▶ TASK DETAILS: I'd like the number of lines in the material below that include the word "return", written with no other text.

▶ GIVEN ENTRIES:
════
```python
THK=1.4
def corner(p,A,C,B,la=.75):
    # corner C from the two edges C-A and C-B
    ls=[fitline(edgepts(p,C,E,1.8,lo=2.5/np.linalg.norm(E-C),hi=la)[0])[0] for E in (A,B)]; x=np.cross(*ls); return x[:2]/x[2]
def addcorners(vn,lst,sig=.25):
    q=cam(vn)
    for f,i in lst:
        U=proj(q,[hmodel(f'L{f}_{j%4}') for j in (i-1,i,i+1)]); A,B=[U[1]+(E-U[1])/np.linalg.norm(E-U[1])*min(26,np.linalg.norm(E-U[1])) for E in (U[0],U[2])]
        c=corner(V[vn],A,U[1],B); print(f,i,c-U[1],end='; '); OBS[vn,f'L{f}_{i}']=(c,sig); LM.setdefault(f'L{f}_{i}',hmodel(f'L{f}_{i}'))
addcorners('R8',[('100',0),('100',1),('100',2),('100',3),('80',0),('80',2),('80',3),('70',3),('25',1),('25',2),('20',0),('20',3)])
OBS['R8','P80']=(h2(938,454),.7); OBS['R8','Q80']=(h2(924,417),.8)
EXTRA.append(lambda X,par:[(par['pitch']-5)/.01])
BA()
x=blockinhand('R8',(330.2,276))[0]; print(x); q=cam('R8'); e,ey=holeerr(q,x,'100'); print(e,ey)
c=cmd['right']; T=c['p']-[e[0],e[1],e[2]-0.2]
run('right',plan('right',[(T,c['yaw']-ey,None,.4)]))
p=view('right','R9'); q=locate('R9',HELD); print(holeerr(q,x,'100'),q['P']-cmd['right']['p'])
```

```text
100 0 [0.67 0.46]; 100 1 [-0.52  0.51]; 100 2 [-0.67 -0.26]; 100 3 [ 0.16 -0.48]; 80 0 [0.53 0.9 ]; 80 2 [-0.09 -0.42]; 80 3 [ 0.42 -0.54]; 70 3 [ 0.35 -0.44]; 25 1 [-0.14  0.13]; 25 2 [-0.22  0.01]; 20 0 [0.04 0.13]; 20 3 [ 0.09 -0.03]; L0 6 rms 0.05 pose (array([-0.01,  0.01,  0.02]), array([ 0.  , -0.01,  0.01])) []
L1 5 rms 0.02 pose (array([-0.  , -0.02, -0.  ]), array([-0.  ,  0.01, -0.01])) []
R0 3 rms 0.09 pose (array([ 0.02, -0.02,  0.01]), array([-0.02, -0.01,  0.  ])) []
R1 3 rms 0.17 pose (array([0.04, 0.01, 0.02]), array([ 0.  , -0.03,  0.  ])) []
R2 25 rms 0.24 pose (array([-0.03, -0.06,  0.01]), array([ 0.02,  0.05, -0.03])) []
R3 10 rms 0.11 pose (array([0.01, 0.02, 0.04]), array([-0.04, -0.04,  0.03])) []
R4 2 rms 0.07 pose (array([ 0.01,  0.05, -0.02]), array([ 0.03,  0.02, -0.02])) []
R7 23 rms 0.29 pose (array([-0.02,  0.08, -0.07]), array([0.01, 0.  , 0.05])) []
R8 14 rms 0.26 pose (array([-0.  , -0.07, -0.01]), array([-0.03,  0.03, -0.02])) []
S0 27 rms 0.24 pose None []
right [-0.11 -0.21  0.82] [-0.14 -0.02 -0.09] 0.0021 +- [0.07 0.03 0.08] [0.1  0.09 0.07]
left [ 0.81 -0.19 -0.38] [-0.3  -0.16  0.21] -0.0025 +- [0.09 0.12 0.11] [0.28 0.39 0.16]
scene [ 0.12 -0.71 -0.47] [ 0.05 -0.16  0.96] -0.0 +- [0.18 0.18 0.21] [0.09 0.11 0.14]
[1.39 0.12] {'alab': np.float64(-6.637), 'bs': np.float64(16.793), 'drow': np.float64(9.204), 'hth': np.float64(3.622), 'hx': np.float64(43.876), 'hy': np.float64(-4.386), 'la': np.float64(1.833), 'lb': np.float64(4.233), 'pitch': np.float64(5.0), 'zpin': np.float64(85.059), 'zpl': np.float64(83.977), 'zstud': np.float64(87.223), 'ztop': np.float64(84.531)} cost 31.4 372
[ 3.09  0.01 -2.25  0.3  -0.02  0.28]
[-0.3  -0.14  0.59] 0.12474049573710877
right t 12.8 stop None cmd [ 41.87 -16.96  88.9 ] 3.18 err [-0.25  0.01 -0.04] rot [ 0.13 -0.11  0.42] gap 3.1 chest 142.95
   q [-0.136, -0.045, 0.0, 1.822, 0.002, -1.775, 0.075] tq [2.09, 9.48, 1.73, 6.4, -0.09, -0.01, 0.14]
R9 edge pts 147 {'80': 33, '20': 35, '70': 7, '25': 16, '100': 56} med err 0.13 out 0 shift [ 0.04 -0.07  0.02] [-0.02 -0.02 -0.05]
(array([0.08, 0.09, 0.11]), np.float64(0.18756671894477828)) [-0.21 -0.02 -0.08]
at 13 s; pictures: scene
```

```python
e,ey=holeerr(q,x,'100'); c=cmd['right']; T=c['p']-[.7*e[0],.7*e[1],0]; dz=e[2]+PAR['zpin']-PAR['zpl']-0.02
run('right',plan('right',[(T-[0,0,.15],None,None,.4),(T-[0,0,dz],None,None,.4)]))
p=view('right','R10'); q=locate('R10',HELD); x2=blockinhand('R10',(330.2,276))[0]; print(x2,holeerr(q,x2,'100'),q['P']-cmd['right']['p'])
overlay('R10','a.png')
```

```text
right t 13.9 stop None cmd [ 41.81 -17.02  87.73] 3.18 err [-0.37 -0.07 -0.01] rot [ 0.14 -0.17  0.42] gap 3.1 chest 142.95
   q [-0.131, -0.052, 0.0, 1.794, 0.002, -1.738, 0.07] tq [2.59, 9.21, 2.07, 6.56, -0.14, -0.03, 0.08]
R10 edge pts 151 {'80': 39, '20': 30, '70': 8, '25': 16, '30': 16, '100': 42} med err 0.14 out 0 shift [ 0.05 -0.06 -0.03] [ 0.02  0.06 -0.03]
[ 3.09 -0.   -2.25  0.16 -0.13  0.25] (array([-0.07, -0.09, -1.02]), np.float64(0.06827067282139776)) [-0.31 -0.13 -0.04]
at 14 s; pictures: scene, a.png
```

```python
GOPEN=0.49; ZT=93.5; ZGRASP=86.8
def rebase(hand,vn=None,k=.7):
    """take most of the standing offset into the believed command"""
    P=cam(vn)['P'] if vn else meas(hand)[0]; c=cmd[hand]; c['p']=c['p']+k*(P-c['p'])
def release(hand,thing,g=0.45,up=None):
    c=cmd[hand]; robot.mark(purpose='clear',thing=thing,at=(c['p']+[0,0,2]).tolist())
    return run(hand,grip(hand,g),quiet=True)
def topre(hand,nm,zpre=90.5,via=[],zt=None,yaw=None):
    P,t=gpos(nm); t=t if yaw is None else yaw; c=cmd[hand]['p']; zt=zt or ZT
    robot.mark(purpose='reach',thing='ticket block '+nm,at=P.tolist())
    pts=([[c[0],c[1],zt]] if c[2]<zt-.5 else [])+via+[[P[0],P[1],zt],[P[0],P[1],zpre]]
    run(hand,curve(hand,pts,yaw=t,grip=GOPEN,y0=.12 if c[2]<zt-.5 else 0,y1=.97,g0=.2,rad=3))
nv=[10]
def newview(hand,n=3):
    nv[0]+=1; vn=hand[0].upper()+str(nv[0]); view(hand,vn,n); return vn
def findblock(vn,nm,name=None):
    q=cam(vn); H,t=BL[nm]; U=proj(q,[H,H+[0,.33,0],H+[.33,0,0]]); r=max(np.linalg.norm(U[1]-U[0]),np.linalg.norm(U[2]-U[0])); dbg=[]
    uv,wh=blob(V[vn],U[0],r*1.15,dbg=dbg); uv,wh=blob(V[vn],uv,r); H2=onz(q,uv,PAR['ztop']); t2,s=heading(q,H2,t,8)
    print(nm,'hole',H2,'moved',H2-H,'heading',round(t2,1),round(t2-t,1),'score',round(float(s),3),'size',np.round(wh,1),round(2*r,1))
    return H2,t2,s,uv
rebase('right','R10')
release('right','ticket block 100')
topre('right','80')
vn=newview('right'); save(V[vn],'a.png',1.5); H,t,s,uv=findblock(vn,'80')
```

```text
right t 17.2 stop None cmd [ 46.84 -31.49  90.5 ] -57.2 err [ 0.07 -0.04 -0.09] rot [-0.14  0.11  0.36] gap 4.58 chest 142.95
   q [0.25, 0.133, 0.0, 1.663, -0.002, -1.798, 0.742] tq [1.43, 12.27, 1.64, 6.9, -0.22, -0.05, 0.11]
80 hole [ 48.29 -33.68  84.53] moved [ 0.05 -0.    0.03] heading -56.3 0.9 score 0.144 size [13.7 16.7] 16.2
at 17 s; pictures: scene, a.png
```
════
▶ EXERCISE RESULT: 4